How can figures revealing a pay gap coexist with figures discounting its existence? Could the proponents of the old boys’ club have actual evidence to back up their resistance to progress?
Shainaz Firfiray says no. As the assistant professor of organisation and human resource management at Warwick Business School, Dr Firfiray sees hiring and people management practices as pivotal in bridging the gender gap.
She argues that while leading companies are taking all the right steps – women are getting promoted, given top leadership roles, and provided with professional mentors and flexible work options – the pay gap continues to persist. If anything, it widens as women climb the career ladder.
“As women have closed the gap in education and experience, it is apparent that other factors such as discrimination and unconscious biases against women are more important in explaining the gender pay gap. The undervaluation of women’s work and social norms that reinforce perceptions about female economic dependence are some of the common biases faced by women while negotiating their salaries,” she says.
See also: How women can break out of the gender box when raising funds
Cultural biases are holding women back
Companies with over 250 employees will be required to report their salaries next year, which may be a step in the right direction. However, the danger is that some organisations may use metrics on pay an excuse from making broader cultural changes, which are long overdue.
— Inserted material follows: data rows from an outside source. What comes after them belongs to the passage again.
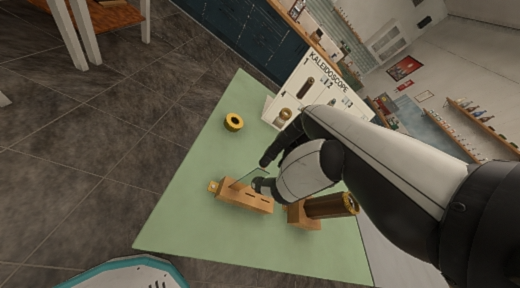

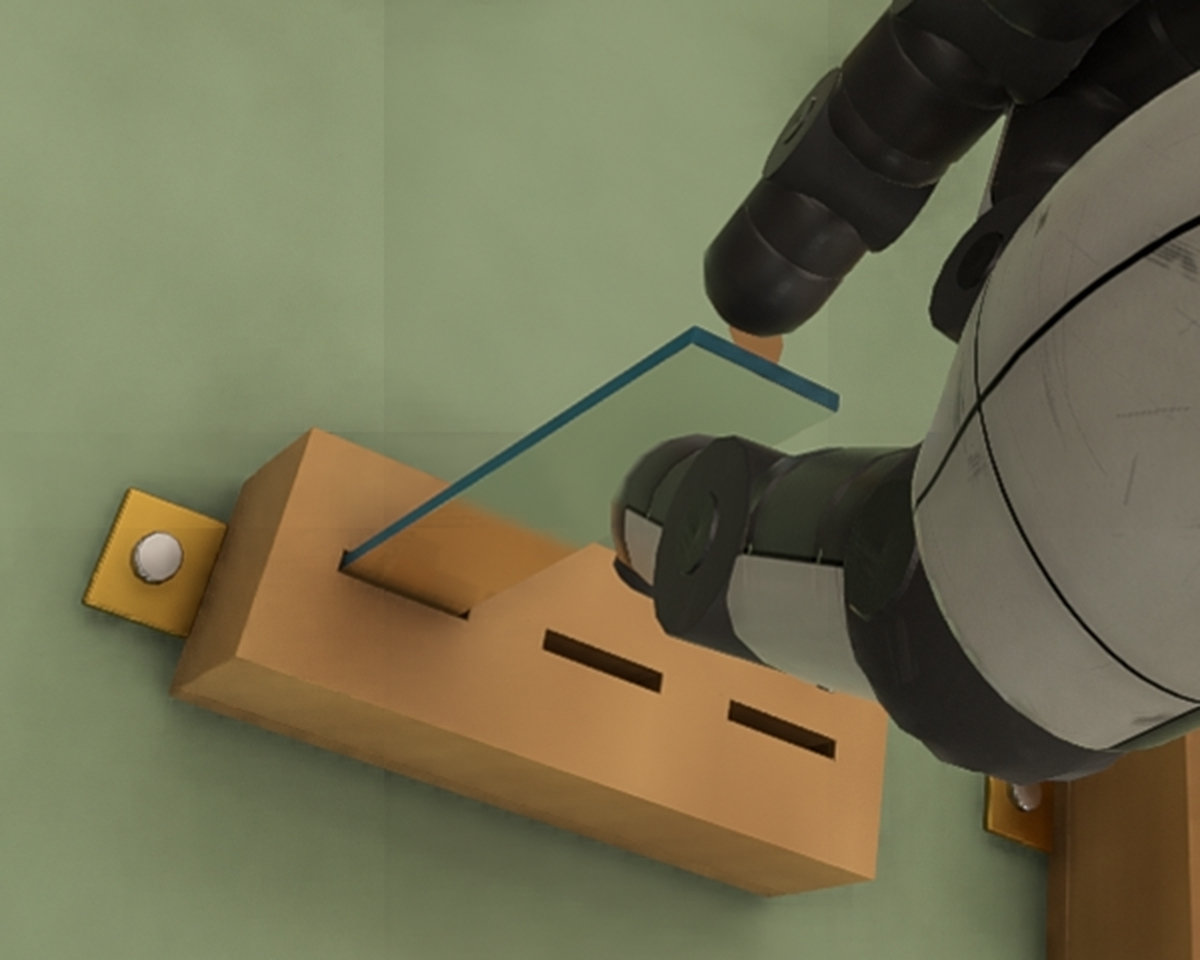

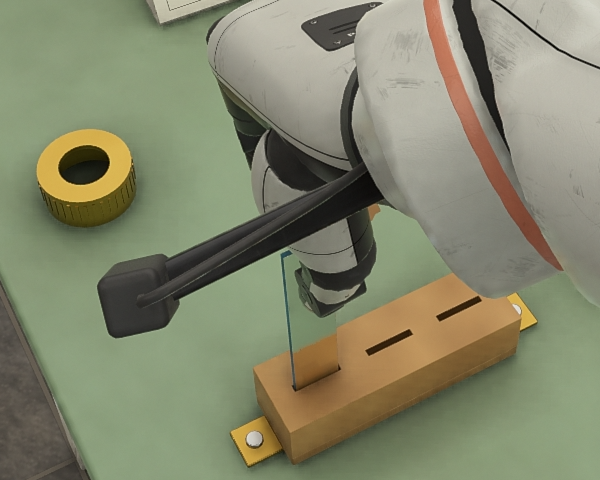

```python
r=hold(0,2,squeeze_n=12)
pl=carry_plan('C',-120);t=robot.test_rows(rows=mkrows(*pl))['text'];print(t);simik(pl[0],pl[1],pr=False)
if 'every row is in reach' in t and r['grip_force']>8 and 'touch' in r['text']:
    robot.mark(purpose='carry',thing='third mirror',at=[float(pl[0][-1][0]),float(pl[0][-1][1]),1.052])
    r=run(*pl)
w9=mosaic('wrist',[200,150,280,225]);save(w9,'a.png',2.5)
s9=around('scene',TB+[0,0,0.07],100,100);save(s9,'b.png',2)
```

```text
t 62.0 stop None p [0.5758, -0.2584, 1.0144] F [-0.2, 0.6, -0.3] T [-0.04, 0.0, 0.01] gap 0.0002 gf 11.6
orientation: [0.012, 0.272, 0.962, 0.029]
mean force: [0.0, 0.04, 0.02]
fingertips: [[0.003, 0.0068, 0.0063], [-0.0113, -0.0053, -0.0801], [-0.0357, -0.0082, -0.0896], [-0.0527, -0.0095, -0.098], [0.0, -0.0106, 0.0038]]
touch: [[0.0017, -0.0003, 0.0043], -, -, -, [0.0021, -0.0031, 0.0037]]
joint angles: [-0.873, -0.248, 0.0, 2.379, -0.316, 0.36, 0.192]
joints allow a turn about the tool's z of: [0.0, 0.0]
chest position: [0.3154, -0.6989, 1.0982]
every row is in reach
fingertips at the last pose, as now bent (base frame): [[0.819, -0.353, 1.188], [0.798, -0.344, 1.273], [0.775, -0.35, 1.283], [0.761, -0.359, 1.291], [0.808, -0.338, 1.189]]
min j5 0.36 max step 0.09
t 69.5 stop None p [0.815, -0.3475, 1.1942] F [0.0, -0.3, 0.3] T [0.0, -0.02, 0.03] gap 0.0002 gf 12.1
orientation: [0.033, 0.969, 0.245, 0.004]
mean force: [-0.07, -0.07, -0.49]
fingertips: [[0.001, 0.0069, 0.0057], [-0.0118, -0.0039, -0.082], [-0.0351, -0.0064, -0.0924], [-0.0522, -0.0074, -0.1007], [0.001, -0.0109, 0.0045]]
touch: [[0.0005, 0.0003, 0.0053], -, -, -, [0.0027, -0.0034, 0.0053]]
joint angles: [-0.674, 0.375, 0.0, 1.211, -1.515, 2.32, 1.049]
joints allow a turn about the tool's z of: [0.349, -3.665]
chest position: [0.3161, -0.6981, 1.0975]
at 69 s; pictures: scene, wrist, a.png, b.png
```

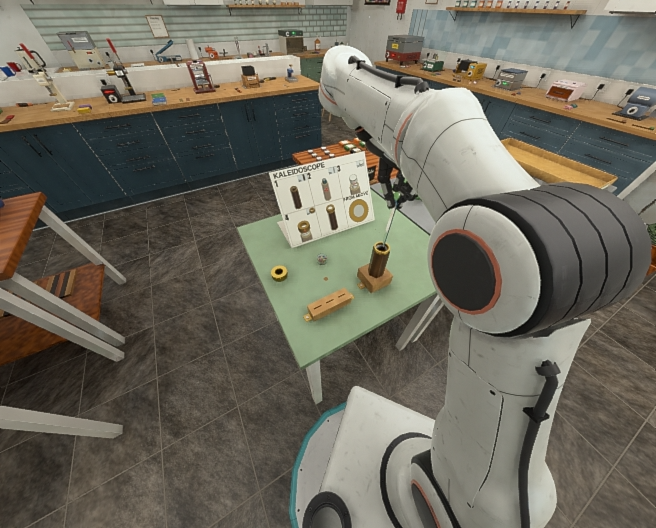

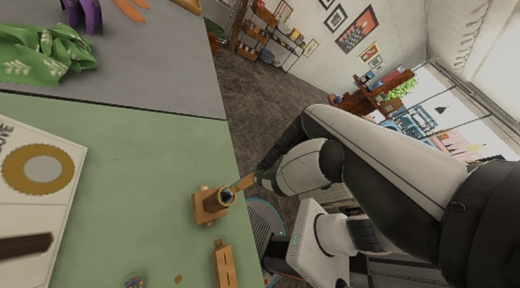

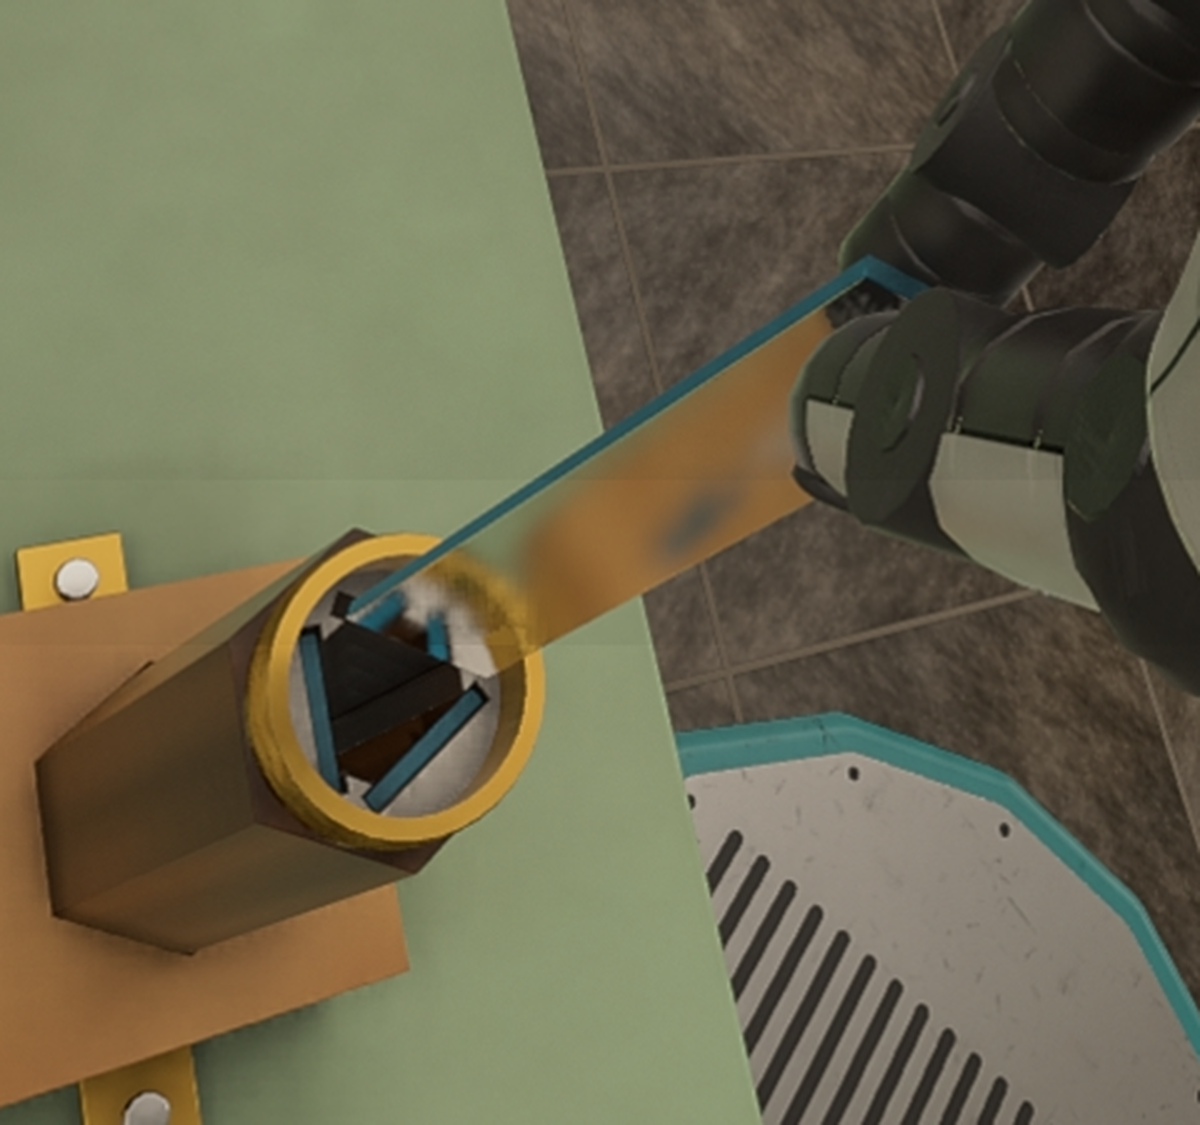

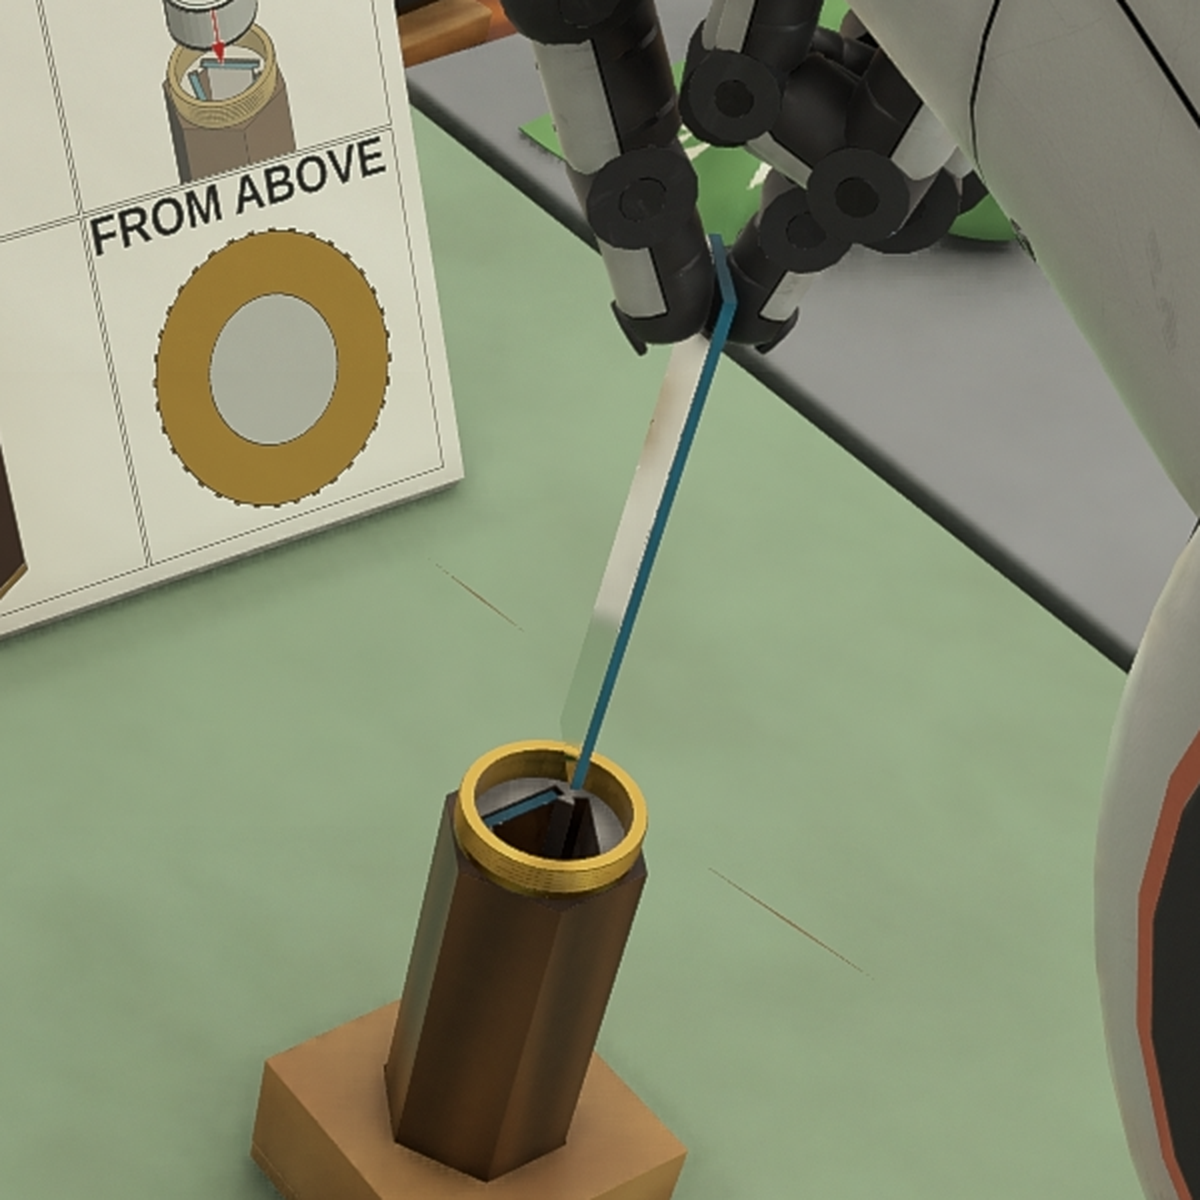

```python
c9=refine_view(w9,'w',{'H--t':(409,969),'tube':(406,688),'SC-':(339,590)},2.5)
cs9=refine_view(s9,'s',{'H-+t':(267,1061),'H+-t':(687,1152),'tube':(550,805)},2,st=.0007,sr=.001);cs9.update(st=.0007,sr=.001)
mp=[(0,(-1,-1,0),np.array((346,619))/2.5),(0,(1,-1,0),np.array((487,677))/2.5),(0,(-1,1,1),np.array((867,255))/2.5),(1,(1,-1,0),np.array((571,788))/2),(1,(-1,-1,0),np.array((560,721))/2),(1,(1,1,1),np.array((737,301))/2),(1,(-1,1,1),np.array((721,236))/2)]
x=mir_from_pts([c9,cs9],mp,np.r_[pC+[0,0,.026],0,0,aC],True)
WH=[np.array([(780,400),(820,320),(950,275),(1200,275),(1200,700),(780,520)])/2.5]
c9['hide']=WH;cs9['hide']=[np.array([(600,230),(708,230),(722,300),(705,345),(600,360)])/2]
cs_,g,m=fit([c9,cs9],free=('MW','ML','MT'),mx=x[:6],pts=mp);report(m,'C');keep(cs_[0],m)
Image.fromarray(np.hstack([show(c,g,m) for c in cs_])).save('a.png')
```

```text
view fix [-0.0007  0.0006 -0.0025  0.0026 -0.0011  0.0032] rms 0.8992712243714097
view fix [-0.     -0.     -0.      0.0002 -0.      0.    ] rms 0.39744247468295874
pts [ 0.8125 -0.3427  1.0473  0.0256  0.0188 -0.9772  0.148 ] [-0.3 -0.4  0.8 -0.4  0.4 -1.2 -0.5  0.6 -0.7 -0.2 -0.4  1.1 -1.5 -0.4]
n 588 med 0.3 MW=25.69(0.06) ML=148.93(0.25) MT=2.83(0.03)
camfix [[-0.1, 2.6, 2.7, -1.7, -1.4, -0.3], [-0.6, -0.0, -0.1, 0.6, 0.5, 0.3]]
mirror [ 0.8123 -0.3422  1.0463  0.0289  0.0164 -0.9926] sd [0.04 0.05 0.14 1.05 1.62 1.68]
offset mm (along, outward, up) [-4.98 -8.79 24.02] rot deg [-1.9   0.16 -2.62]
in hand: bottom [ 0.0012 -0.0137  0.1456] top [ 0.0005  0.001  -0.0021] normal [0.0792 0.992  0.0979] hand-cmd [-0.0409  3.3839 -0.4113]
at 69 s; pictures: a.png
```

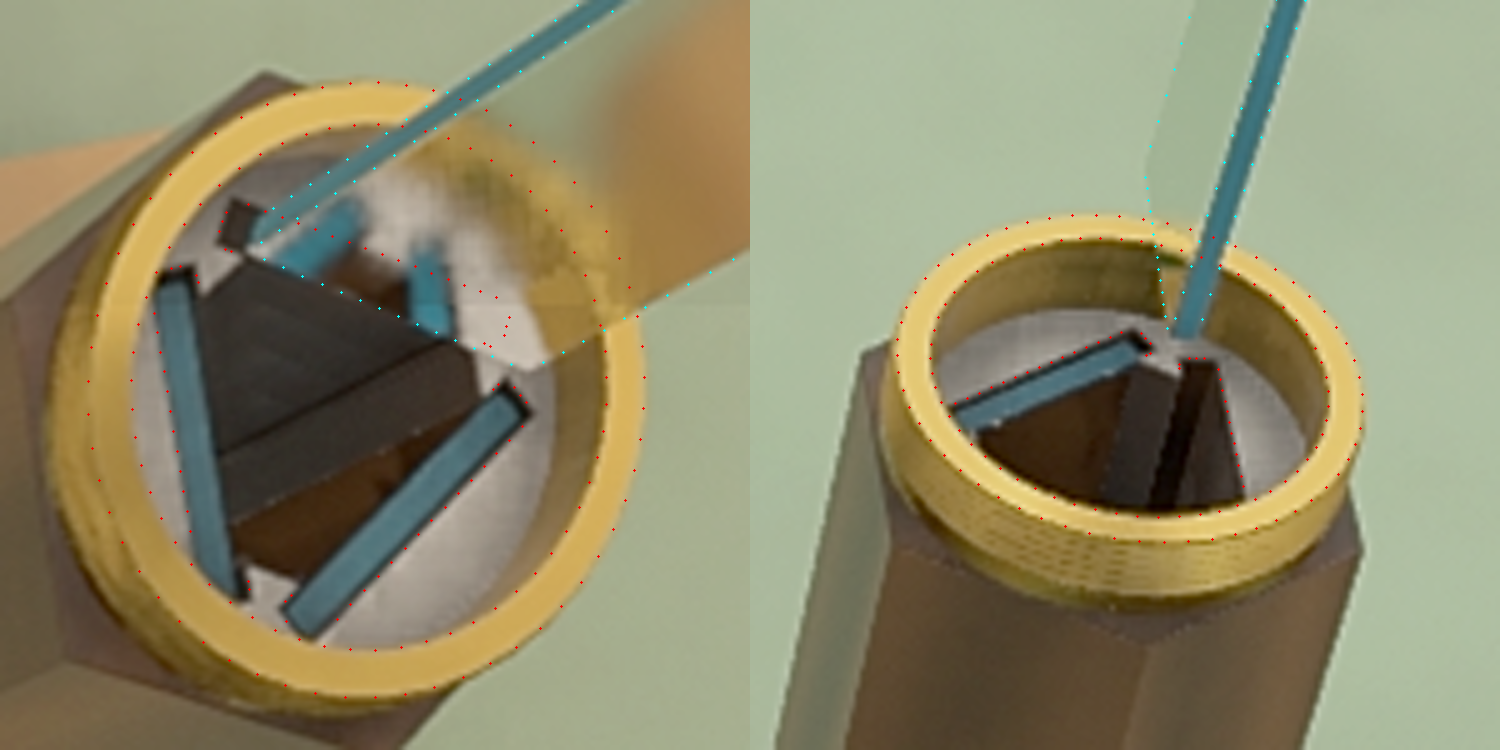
Rather than just reporting what they’re paying their employees, companies may benefit more from publishing their strategy in improving gender diversity and inclusion to provide context and meaning to the salary data.
For example, are their leadership and talent management programmes gender balanced? Do they have flexible working practices? What about maternity and shared parental leave policies?
Also as employment relationships are becoming increasingly personalised with a greater emphasis on negotiable employment terms, women are facing systematic disadvantages, says Dr Firfiray.
Based on her research, she believes women rarely initiate negotiations. When they do, they routinely negotiate lower salaries and less desirable employment outcomes than their male counterparts. “This may happen because women experience self-doubt and anxiety while negotiating and also incur higher ‘social costs’ in the form of damaging their relationships with their supervisors or managers,” she argues.
“If women become dissatisfied with their pay levels and leave for other more equitable opportunities, employers may face high turnover costs and skills shortages. It is crucial that employers realise that individuals have a right to equal pay for work of equivalent value in the labour market irrespective of gender or notions of financial dependence.”
The argument circles back to the bottom line. The gender gap is a business issue that robs the economy in the most insidious way; one rooted in cultural biases and inexplicable judgments.
Bonus time: end-of-year gender blues
It’s the most wonderful time of the year, unless you’re a women in senior management. According to the CMI, bonuses for women this year in London are half the size of those awarded to their male counterparts, with men on average paid a top-up of £5,398 at the end of the financial year. Women on average receive only £2,764.
Amanda Fennell, senior director, EMEA at Xactly explains how going into 2017, it should be a priority for businesses to stamp out the gender pay gap. “Our own research found that some businesses believe women are paid less because they take time out of their careers to have children: this excuse shouldn’t stand any more,” she says.
“If we are to close the gender pay gap in the UK it is vital that we move away from the old-fashioned salary economy to the performance economy. Instead of paying people based on their position and tenure, employees must be rewarded for their output. Empirically linking pay and performance, using data, will ensure that both women and men are being rewarded fairly for what they do. Only by moving beyond the outdated gender pay gap can we secure the UK’s success for the future.”